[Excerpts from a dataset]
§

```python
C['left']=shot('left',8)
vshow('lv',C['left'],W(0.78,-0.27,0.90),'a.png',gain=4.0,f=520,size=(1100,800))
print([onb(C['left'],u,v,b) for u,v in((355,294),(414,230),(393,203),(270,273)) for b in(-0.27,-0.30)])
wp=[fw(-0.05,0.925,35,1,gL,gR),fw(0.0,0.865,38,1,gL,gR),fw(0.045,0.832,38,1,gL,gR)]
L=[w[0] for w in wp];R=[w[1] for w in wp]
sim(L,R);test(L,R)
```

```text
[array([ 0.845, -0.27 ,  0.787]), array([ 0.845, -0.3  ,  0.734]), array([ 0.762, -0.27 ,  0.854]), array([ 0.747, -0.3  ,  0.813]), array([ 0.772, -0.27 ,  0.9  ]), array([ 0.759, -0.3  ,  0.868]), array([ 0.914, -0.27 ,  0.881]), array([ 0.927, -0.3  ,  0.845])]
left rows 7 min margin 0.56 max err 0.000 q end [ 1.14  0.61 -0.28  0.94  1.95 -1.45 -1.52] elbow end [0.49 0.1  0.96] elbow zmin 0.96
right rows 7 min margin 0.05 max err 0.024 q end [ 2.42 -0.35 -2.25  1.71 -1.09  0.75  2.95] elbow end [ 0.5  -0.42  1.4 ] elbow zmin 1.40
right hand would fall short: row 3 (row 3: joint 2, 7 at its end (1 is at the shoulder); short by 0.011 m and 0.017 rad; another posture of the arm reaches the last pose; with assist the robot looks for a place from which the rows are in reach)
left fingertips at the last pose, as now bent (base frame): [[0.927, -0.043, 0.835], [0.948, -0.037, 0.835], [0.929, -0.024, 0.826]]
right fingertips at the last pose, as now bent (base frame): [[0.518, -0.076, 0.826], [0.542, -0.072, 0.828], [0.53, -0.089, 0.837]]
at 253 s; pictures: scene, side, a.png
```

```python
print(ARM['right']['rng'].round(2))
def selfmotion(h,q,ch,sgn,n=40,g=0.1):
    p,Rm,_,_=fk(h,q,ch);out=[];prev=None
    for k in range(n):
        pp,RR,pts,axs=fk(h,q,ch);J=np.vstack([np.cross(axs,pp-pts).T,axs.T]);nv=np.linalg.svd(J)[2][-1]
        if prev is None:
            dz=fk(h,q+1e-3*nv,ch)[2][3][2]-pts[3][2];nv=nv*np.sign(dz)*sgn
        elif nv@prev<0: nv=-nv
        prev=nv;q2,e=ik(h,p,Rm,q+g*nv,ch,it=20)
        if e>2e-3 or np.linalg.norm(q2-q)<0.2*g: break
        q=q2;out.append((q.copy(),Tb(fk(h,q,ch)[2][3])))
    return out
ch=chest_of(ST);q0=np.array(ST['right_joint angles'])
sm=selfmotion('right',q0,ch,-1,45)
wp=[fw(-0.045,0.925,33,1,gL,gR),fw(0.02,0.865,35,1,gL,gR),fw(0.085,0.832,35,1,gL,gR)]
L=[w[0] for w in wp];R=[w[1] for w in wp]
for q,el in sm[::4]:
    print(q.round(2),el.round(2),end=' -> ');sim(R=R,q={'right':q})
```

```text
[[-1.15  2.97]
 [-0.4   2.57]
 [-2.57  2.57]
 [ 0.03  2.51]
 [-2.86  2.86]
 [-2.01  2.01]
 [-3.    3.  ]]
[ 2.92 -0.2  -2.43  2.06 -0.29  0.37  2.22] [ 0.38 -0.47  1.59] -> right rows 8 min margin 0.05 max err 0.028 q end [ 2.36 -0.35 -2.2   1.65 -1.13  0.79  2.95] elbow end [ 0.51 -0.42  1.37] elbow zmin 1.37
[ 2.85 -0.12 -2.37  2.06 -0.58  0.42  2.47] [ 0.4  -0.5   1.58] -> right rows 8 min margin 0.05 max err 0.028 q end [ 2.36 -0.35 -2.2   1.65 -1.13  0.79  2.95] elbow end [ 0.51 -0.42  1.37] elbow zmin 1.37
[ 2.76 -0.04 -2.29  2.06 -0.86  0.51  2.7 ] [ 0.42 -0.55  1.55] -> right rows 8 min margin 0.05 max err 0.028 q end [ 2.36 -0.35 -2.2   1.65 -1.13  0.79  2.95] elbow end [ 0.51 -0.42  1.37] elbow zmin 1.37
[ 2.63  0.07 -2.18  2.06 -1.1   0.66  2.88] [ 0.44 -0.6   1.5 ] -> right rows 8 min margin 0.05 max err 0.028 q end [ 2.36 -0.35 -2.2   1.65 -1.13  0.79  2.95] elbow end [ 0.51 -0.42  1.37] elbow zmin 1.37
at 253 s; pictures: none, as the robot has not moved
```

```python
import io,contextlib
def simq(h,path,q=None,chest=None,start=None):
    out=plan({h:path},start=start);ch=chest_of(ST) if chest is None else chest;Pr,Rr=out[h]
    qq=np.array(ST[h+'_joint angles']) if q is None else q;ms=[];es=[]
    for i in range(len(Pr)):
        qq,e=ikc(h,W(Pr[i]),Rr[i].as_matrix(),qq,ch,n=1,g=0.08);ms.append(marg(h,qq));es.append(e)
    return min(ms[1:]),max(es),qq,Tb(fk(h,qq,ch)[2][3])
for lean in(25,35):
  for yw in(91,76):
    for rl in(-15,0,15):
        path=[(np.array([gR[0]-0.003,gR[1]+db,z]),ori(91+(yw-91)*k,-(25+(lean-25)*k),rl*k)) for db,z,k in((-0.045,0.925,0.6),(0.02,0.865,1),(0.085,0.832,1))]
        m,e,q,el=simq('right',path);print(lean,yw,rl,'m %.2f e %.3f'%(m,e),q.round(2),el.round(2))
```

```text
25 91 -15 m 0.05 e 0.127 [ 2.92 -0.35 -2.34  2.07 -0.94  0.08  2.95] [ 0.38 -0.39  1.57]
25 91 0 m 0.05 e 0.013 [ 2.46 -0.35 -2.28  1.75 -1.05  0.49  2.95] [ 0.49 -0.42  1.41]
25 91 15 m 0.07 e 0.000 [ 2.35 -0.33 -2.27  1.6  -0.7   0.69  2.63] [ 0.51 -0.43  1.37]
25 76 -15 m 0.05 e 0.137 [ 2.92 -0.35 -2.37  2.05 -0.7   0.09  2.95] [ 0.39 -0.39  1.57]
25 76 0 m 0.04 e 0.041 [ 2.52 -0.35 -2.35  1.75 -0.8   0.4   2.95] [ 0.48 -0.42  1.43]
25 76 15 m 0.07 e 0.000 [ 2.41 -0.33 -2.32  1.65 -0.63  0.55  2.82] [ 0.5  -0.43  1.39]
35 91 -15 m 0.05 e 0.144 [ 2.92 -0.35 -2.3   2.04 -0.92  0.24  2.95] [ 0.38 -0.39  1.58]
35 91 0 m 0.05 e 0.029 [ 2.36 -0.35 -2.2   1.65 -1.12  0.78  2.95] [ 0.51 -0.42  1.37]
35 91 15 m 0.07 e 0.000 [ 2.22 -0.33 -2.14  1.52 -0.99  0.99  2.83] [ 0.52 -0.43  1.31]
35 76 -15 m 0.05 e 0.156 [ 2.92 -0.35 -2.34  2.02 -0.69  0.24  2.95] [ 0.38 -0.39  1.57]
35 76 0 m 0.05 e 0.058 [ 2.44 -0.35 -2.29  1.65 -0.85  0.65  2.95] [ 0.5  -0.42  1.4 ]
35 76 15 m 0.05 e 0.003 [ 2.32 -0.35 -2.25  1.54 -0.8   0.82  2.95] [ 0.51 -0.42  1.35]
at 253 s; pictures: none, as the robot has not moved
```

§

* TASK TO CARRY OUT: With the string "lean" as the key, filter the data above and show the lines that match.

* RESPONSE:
for lean in(25,35):
        path=[(np.array([gR[0]-0.003,gR[1]+db,z]),ori(91+(yw-91)*k,-(25+(lean-25)*k),rl*k)) for db,z,k in((-0.045,0.925,0.6),(0.02,0.865,1),(0.085,0.832,1))]
        m,e,q,el=simq('right',path);print(lean,yw,rl,'m %.2f e %.3f'%(m,e),q.round(2),el.round(2))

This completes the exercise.